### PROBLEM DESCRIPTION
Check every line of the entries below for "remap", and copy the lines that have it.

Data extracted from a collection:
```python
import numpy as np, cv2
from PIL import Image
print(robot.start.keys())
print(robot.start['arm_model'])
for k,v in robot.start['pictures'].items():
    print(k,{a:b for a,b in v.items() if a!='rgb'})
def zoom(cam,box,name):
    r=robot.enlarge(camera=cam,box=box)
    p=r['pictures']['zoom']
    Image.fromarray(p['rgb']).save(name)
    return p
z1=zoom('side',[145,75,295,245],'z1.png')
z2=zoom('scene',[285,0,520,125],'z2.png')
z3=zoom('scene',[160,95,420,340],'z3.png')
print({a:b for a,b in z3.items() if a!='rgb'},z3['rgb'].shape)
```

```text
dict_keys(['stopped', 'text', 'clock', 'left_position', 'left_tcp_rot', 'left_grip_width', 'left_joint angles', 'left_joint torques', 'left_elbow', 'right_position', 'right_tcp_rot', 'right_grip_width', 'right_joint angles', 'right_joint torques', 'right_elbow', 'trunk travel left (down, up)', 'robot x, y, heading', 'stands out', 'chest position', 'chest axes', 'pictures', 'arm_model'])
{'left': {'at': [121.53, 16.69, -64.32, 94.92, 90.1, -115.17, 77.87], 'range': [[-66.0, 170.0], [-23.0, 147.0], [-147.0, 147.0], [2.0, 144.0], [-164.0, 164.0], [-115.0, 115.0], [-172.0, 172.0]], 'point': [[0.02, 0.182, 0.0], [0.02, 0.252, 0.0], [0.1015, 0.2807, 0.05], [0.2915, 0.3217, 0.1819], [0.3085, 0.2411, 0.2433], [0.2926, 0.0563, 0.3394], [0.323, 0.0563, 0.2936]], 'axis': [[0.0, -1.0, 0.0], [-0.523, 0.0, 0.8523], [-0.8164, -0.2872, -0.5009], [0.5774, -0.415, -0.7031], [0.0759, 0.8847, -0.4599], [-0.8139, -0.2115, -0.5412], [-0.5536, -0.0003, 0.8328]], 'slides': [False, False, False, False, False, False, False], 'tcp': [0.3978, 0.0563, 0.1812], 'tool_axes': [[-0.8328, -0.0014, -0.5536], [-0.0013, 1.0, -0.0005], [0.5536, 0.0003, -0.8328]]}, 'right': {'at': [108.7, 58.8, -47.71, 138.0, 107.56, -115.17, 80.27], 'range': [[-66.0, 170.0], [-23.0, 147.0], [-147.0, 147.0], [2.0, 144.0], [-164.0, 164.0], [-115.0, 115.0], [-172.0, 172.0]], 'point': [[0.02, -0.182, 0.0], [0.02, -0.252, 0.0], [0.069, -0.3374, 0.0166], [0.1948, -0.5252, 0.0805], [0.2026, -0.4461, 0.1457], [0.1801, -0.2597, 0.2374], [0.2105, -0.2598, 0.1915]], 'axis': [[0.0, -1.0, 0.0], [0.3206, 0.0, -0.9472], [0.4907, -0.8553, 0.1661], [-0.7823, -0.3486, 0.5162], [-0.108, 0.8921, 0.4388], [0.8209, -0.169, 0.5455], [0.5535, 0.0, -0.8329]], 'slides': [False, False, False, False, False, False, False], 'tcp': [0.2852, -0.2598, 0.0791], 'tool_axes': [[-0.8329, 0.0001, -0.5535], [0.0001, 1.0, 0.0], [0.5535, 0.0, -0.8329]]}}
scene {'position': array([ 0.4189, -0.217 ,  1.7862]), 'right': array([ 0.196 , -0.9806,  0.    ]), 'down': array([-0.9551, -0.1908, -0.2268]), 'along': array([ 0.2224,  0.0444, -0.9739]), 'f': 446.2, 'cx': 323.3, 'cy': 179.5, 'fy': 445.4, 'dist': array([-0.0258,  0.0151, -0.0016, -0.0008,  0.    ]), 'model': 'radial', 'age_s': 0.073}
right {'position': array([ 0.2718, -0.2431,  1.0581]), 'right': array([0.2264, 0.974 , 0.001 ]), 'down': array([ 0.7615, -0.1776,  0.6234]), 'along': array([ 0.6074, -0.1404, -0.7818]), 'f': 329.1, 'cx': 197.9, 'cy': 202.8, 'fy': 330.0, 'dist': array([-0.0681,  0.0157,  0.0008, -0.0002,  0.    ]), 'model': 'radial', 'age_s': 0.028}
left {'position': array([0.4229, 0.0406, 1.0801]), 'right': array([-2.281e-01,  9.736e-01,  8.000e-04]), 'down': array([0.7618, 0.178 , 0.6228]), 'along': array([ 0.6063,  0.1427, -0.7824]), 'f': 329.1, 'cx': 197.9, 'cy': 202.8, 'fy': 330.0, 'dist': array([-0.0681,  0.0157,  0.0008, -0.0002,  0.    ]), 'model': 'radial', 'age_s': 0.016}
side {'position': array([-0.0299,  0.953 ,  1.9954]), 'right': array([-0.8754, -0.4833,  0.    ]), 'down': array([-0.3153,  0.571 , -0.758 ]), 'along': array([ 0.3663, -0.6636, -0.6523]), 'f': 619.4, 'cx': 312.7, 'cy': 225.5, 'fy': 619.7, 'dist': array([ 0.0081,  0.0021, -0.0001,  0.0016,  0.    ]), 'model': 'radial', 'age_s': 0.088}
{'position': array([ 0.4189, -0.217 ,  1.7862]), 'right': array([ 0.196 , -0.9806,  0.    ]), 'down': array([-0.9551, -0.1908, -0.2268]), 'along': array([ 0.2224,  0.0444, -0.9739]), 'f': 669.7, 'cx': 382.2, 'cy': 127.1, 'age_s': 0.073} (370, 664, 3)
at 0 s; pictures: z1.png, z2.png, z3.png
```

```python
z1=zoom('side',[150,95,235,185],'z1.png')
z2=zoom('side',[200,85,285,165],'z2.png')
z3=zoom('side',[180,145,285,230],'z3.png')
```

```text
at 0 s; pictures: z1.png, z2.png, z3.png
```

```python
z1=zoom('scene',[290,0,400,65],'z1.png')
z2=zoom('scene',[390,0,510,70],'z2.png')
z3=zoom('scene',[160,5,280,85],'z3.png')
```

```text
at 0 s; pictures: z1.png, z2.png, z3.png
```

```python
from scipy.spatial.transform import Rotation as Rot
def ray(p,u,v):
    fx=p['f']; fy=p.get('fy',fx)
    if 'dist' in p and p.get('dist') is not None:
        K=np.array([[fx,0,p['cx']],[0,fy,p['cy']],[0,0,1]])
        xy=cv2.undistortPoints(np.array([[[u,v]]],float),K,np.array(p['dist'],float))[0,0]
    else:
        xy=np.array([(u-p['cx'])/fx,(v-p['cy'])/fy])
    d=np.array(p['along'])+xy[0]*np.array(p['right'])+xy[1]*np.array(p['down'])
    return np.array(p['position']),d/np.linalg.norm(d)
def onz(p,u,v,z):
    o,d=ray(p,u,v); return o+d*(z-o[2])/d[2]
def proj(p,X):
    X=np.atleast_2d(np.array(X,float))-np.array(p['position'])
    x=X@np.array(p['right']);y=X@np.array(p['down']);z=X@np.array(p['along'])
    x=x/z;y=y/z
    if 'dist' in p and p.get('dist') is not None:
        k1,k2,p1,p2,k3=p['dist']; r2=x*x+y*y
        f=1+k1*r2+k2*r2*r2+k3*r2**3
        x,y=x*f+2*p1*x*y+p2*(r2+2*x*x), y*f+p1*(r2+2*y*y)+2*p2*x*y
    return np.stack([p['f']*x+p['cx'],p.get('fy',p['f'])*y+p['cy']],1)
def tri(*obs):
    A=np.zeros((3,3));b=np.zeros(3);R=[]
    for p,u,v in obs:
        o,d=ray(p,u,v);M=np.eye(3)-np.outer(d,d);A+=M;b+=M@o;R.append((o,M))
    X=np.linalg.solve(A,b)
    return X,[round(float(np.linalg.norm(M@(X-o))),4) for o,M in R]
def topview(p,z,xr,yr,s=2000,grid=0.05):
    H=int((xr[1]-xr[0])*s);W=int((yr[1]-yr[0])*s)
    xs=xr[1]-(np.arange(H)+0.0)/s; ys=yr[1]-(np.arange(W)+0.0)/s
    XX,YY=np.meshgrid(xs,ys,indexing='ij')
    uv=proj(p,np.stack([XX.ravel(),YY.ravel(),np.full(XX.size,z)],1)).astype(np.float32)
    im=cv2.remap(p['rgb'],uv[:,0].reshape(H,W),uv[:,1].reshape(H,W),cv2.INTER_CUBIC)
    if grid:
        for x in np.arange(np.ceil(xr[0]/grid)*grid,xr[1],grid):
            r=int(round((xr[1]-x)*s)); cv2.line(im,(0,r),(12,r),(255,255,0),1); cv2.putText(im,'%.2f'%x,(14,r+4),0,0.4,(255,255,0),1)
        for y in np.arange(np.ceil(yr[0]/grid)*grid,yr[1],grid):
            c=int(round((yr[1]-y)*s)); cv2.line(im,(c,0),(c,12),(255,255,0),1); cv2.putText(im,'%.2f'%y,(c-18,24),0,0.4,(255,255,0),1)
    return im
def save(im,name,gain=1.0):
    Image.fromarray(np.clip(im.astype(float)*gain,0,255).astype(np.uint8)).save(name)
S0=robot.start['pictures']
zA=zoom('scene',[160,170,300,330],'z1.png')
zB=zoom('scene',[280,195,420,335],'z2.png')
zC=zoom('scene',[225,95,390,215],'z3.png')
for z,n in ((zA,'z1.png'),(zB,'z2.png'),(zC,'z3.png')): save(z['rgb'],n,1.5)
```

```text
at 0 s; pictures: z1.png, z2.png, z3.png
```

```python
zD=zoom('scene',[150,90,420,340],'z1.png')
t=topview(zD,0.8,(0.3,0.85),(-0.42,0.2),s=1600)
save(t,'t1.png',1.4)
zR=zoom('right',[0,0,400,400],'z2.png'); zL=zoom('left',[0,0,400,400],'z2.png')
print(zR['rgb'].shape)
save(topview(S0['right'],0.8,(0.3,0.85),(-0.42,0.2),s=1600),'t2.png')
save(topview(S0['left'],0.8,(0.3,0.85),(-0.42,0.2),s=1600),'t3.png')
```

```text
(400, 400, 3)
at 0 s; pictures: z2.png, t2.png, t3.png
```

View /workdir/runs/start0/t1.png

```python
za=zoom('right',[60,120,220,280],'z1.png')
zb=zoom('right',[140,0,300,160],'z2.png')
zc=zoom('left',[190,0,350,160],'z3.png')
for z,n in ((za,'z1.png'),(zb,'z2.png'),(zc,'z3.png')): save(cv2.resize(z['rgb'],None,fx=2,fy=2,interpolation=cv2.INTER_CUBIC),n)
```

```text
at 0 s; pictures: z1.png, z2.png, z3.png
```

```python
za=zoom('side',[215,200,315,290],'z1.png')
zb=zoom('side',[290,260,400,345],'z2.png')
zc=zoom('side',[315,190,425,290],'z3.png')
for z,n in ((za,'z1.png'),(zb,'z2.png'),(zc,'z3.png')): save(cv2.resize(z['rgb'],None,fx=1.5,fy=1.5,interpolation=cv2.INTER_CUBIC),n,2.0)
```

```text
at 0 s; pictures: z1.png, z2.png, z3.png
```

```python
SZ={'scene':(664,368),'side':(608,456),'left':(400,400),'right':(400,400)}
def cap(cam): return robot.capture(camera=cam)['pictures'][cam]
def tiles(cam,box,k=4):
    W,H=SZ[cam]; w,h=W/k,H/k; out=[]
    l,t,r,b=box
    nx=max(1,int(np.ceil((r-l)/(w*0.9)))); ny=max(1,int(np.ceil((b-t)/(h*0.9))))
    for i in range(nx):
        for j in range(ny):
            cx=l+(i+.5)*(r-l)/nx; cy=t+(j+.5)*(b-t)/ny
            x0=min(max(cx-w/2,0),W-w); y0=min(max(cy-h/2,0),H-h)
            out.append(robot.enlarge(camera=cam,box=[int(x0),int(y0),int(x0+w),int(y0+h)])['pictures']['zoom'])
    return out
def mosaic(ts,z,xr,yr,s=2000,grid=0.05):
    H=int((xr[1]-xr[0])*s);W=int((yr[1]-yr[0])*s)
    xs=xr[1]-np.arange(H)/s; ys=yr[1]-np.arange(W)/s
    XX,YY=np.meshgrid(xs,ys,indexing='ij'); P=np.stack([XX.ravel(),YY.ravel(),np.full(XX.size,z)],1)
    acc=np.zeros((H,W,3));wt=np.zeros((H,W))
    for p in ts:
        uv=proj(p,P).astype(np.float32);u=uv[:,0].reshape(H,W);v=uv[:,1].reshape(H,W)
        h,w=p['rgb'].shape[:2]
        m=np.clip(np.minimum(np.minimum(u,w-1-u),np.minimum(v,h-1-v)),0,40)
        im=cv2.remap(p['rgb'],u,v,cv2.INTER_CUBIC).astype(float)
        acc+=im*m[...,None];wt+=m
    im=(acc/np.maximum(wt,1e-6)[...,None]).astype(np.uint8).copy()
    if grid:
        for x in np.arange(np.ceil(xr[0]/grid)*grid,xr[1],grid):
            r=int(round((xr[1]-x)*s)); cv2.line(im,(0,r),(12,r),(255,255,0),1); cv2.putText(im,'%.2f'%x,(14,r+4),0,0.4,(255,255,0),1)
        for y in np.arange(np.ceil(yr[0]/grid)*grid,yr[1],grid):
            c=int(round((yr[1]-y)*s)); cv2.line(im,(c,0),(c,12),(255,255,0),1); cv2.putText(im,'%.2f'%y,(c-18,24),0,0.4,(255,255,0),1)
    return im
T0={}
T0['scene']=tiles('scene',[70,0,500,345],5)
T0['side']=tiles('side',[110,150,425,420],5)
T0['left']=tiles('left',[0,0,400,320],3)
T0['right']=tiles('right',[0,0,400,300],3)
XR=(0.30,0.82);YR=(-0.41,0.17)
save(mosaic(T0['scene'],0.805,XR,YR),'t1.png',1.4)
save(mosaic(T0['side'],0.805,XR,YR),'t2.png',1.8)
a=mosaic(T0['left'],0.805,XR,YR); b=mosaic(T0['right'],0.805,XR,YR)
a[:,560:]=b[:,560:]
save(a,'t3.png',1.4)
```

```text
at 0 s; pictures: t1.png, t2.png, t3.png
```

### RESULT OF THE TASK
    im=cv2.remap(p['rgb'],uv[:,0].reshape(H,W),uv[:,1].reshape(H,W),cv2.INTER_CUBIC)
        im=cv2.remap(p['rgb'],u,v,cv2.INTER_CUBIC).astype(float)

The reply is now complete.